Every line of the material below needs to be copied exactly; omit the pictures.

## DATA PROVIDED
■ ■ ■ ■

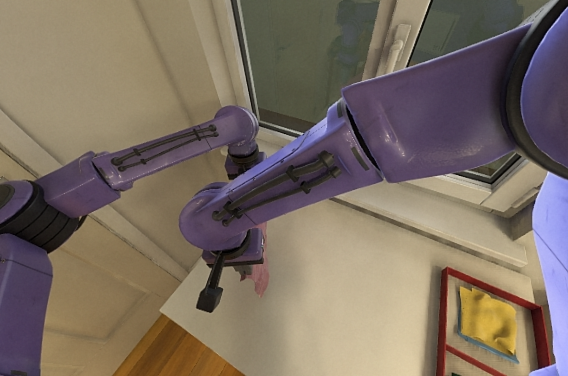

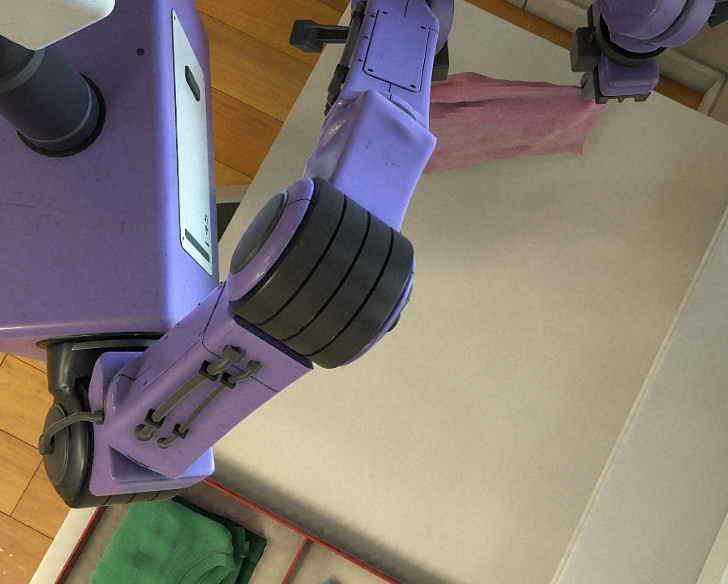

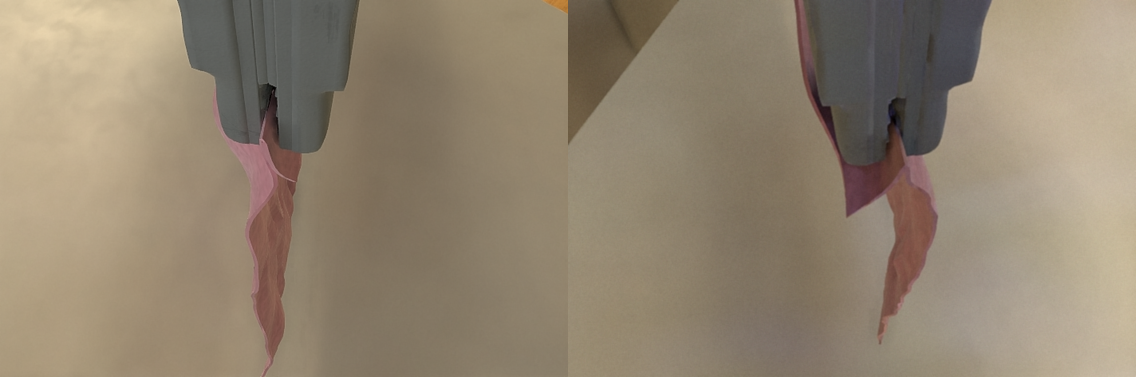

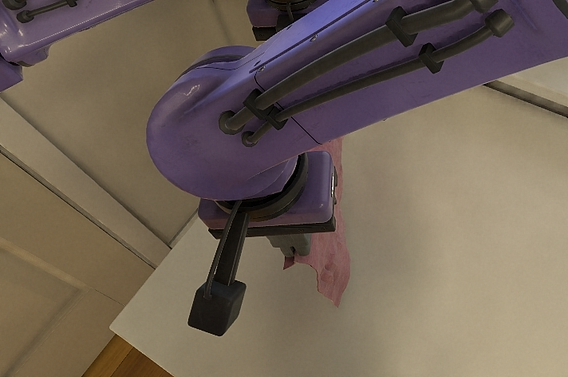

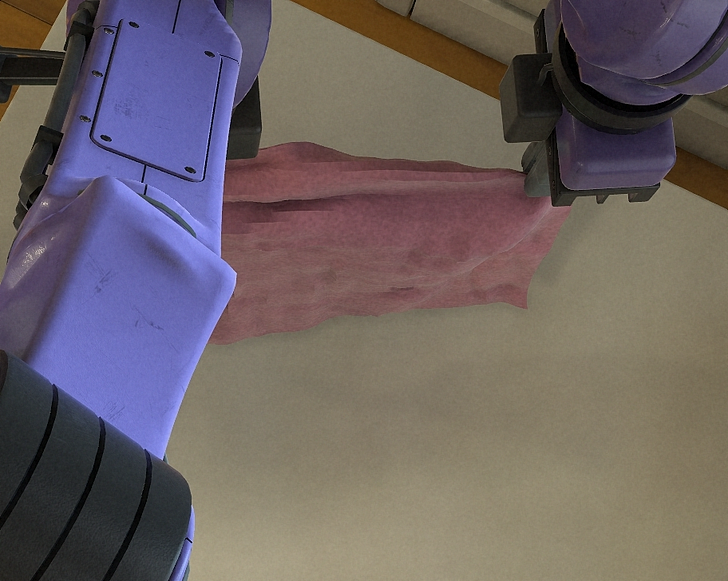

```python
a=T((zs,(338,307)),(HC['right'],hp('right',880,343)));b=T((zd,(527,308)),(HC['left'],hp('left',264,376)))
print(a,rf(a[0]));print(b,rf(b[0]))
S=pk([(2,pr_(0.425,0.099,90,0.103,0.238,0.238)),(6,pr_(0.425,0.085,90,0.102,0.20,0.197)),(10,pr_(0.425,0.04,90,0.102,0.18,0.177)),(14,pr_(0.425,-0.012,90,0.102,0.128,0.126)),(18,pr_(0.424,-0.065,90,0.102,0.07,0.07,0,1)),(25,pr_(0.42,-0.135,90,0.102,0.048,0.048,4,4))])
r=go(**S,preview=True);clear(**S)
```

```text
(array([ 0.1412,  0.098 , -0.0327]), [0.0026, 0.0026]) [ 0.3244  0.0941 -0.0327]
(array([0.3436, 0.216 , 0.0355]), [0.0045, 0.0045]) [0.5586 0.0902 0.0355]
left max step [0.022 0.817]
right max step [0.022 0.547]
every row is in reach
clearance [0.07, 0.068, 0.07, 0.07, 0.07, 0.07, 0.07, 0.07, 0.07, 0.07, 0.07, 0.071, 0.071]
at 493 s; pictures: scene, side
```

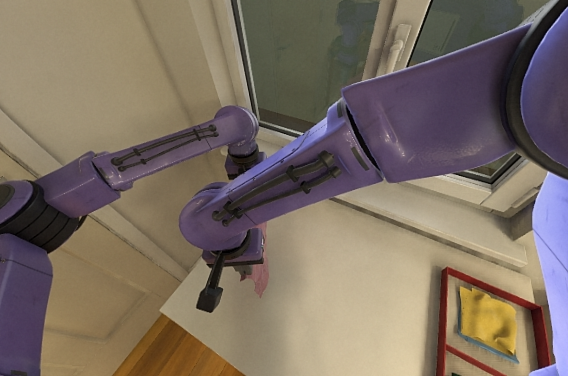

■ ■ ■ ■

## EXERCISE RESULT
```python
a=T((zs,(338,307)),(HC['right'],hp('right',880,343)));b=T((zd,(527,308)),(HC['left'],hp('left',264,376)))
print(a,rf(a[0]));print(b,rf(b[0]))
S=pk([(2,pr_(0.425,0.099,90,0.103,0.238,0.238)),(6,pr_(0.425,0.085,90,0.102,0.20,0.197)),(10,pr_(0.425,0.04,90,0.102,0.18,0.177)),(14,pr_(0.425,-0.012,90,0.102,0.128,0.126)),(18,pr_(0.424,-0.065,90,0.102,0.07,0.07,0,1)),(25,pr_(0.42,-0.135,90,0.102,0.048,0.048,4,4))])
r=go(**S,preview=True);clear(**S)
```

```text
(array([ 0.1412,  0.098 , -0.0327]), [0.0026, 0.0026]) [ 0.3244  0.0941 -0.0327]
(array([0.3436, 0.216 , 0.0355]), [0.0045, 0.0045]) [0.5586 0.0902 0.0355]
left max step [0.022 0.817]
right max step [0.022 0.547]
every row is in reach
clearance [0.07, 0.068, 0.07, 0.07, 0.07, 0.07, 0.07, 0.07, 0.07, 0.07, 0.07, 0.071, 0.071]
at 493 s; pictures: scene, side
```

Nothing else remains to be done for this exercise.